I try to push the Beagle over, to make some room for breath, for blood to reach my tingling feet, and in the innocence of her sleep, she growls.  Why am I here?  I gaze over and next to me, buried under a ton of heavy air sits “The Tibetan Book of The Dead,” and I remember that I am here to heal.   Here to process the anger that has been erupting like a volcano, being projected at home, on home; the anger that they say is the final stage in the grieving process.  But if grieving is cyclical and if grieving is a process, then how can there be a final step?  Perhaps, a spiral into the ether?

The healing has been slow.  Is slow.  I’ve allowed the past to partially scab over, but picking my scabs has become a bad habit.  Sometimes, I just don’t want to forget.  I scratch to remember what I have lost, longing to hold it close to my heart.  Other times, I wish is to forget, but I bump into things that remind me, and the wounds re-open, get dirty, infected.  I bump into babies on the street, or people who don’t know.  I run into people who know but are too uncomfortable to face me.  I bump into smells, sounds, tastes.  I run myself crazy with memories.

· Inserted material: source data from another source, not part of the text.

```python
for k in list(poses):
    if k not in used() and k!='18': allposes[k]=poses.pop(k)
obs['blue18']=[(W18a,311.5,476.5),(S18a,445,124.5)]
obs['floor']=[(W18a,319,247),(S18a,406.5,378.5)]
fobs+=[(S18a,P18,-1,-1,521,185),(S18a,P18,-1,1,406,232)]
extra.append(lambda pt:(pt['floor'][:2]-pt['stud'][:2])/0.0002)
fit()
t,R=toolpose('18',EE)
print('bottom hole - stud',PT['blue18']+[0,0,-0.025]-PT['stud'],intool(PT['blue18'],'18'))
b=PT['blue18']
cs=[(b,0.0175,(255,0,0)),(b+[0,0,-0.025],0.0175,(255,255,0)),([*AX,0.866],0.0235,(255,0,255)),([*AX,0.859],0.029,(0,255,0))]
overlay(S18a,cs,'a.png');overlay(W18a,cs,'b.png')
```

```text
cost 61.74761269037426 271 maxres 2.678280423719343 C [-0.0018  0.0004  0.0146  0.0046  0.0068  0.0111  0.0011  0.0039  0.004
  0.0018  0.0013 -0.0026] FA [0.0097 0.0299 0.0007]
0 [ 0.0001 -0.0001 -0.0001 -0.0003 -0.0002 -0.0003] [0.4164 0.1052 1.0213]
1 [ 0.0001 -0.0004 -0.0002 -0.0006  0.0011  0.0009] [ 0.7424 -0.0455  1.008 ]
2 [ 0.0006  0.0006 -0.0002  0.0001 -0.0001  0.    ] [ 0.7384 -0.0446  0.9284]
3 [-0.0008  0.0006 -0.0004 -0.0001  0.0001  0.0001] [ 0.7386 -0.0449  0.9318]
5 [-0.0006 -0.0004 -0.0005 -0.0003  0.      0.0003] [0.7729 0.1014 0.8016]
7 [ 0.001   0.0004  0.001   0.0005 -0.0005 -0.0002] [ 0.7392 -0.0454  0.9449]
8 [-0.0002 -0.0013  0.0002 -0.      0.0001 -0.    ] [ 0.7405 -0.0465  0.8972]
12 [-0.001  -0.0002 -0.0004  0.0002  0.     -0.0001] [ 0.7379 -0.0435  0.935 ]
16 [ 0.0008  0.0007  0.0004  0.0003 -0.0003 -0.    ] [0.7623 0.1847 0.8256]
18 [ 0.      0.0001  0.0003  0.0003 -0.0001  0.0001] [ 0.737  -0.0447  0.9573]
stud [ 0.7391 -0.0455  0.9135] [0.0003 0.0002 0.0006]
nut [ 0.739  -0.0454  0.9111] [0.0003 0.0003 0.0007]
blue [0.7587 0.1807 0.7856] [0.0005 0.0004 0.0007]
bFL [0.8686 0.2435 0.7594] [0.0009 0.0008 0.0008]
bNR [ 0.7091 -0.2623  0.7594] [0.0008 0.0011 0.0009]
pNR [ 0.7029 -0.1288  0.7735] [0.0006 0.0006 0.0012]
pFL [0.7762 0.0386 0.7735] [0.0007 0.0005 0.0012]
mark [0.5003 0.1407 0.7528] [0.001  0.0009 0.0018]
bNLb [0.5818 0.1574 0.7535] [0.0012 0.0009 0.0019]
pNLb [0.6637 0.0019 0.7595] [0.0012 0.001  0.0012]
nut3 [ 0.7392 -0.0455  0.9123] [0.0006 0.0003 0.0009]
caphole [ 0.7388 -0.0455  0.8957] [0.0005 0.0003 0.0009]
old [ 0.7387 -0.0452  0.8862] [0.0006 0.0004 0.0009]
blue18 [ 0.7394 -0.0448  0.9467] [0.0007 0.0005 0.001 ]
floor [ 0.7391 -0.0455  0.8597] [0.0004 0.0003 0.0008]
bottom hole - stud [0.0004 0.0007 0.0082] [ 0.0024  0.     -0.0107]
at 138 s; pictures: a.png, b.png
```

I don’t know what I bumped into tonight, in the room from my past or the room of my dreams, but I am startled awake, remembering and feeling; the density of life.  I miss my home.  I miss Leif.  I miss all that never was.  I’m learning how to live so that I know how to die.  I’m trying.

There will be scars, no doubt.  Wounds like these don’t go unnoticed.  Anger alone leaves streaks behind, welts the size of small mountains.  But I will take scars any day over fresh wounds.  The scars show that I’m a survivor.  My heart beats stronger, and day by day, I’m healing just a little bit more.